Yes, it’s pretty uncomfortable. Yes, it’s pretty hard to do on kids that have head control. Yes, they hate it. But it is SOOO helpful. We even used it with Belle when she was really sick and it helped her tremendously. In fact a day after we started using it she was pretty much back to normal. But I will say, it took one adult holding her head with all of their strength to keep her still enough to do it, and it made her hysterical, but, it was worth it to get her healthy again.

Next on my toolkit is Tea Tree Therapy:

You can get it at Whole Foods or order it online. It is AMAZING to relieve congestion. I rub it on Nathan’s chest and upper back, on his throat, even a little bit on his sinus and just under his nose. It burns a little bit but, once again, the burn is worth it as it helps him tremendously.
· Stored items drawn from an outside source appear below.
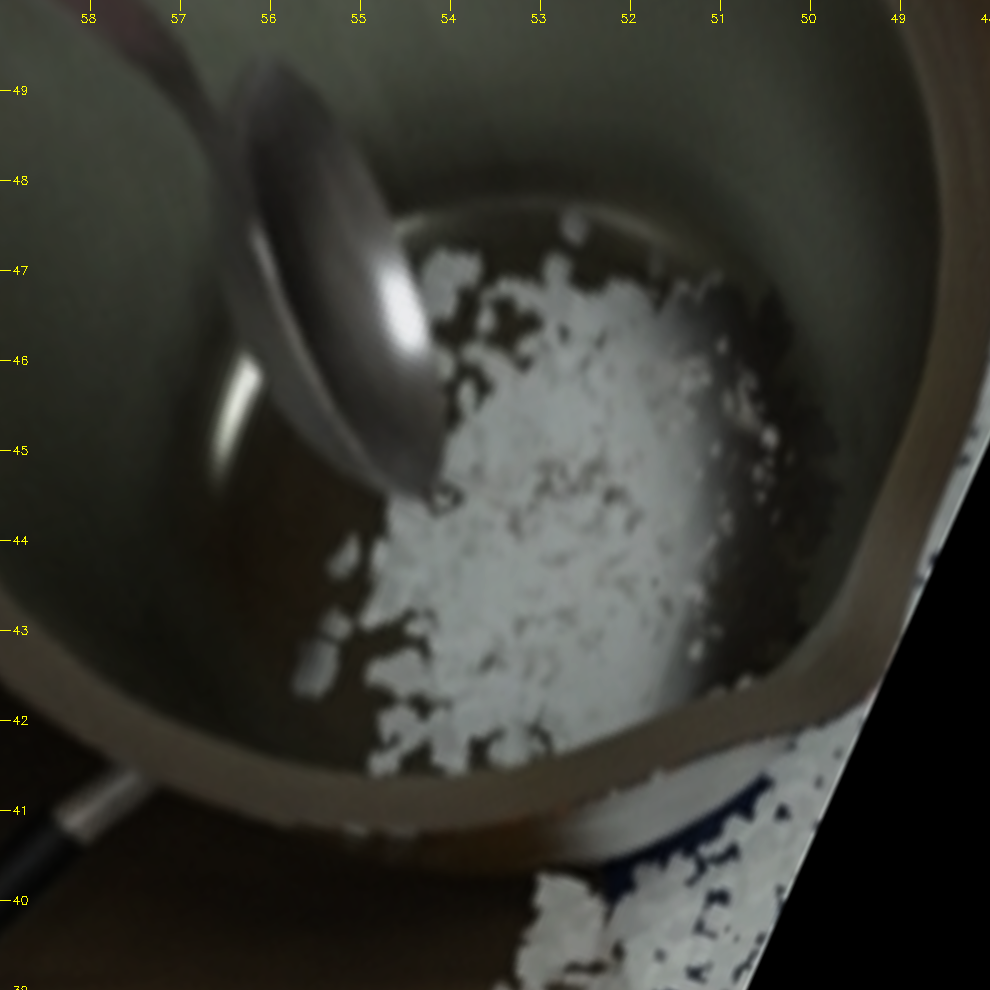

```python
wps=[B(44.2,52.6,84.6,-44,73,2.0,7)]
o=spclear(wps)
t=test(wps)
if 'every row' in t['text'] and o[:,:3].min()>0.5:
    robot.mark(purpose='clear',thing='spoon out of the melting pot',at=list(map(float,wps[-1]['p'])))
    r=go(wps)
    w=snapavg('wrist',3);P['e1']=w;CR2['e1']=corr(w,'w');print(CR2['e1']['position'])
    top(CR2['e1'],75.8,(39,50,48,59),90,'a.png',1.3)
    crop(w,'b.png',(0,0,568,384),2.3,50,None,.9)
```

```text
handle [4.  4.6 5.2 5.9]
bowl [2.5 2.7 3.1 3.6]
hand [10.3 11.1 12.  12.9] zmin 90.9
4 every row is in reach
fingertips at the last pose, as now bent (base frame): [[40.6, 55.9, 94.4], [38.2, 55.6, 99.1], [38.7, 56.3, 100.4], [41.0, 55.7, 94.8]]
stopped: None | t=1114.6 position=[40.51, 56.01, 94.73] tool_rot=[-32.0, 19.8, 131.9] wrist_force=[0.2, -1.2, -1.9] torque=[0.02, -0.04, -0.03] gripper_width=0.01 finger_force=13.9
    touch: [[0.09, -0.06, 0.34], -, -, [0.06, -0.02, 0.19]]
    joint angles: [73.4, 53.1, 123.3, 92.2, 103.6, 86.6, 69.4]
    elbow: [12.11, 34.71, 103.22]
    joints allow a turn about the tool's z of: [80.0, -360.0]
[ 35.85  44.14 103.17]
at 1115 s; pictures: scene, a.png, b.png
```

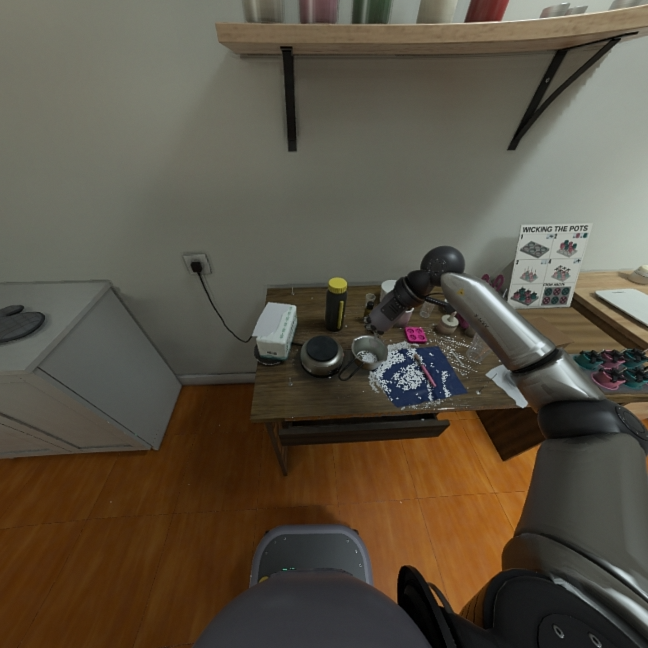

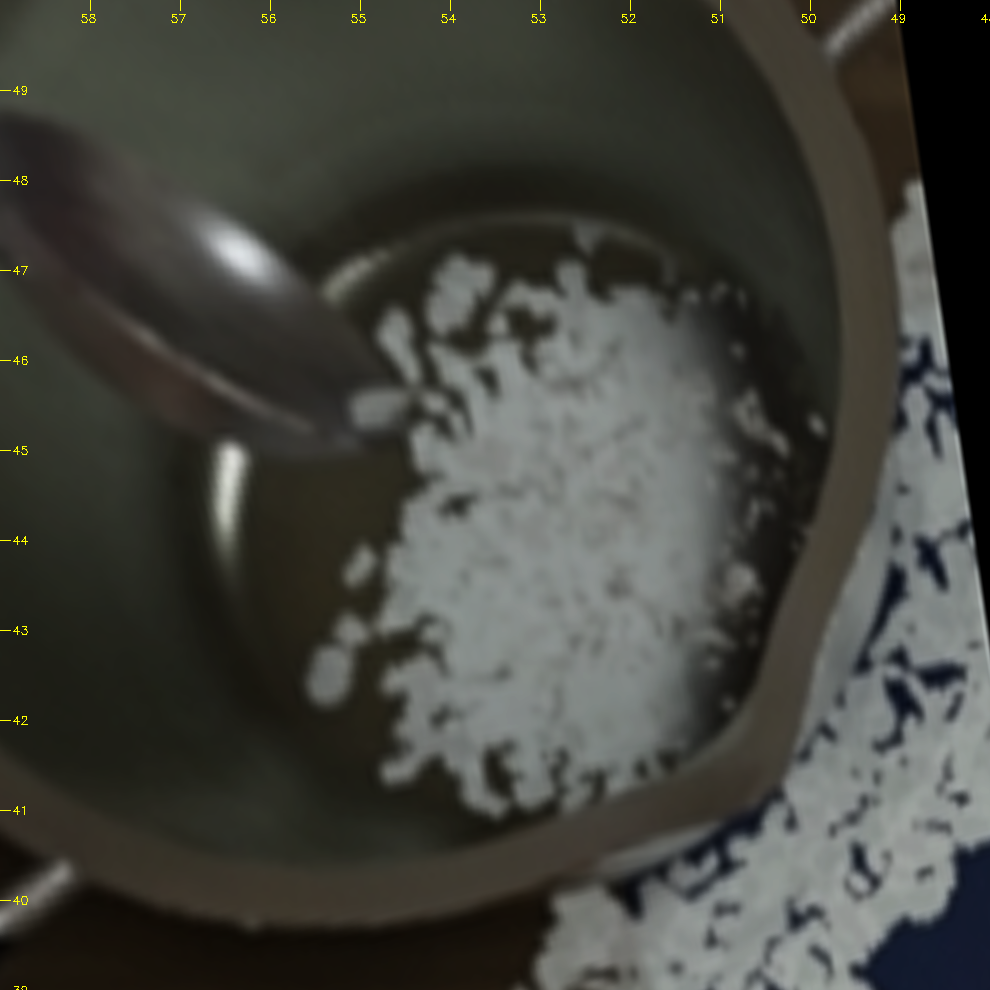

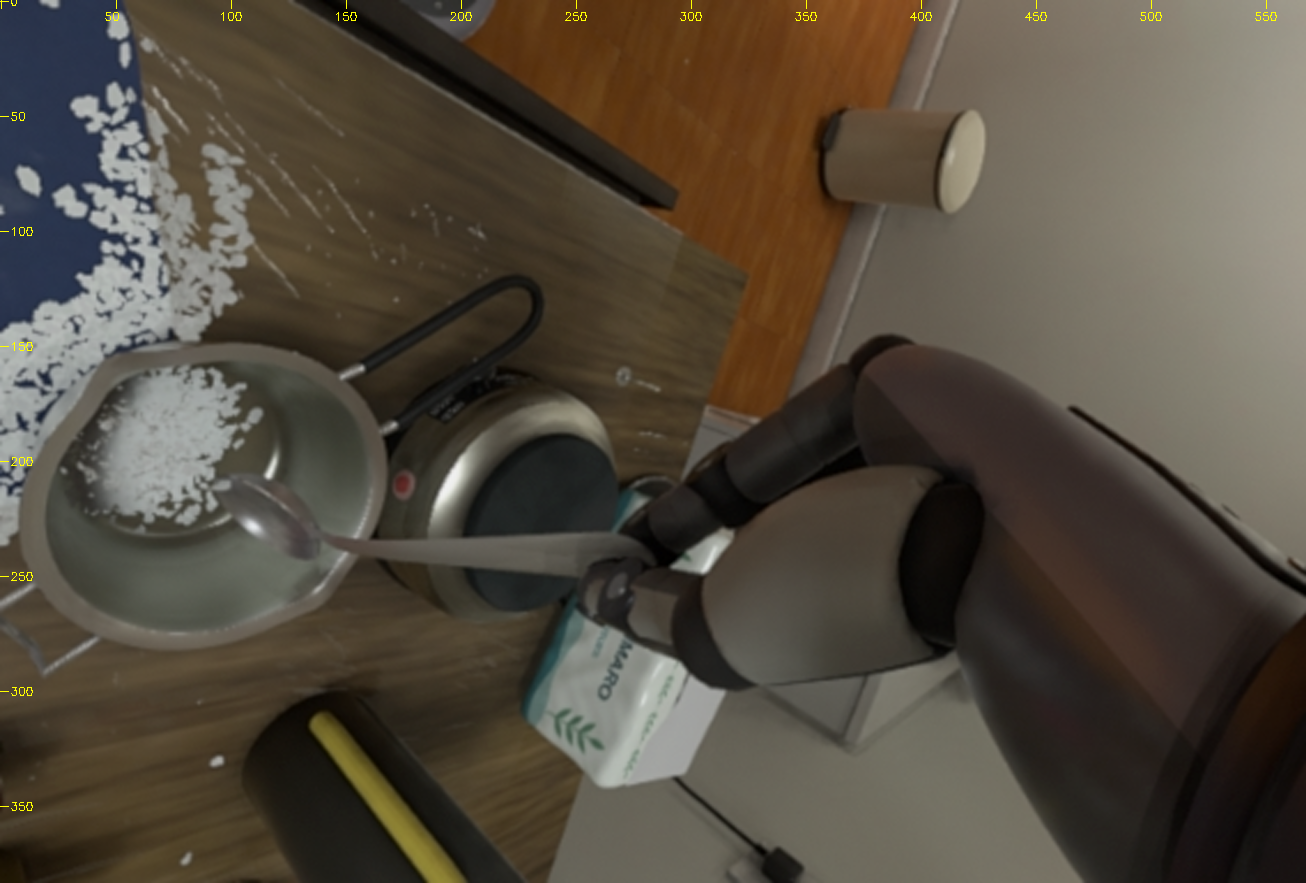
And here’s a bonus about this oil. One day my hand was hurting very badly and all I had handy was the oil, so I put some on the area where it hurt. Lo and behold, the pain went away! I use it often on areas of inflammation and it seems to work wonder. My next experiment will be to massage Nathan’s arms and legs with it to see if it helps with his spasticity. I will let you know how it goes!

Finally, I use some homeopathic remedies if I feel he still needs a boost. I get them all at Whole Foods. My favorite right now is:

It’s called Alpha CF, and they have an adult and a baby version. I give it to Nathan every 30 minutes if he is on the verge of getting sick or running fevers, then every hour when he gets better, then every few hours as he improves. It works wonders.

I also give him as much Emergen-C as we can get into him. Again, Emergen-C can be found anywhere and it is a wonderful way of helping to strengthen his immune system to avoid illness. Once he is sick then it helps speed up recovery but doesn’t help to manage symptoms.

Right now this is my golden combination and is really helping us to keep Nathan’s illnesses from escalating. Unfortunately none of this are improving his immune system, they just prevent him from getting worse. I just though I’d share as we head into flu and cold season.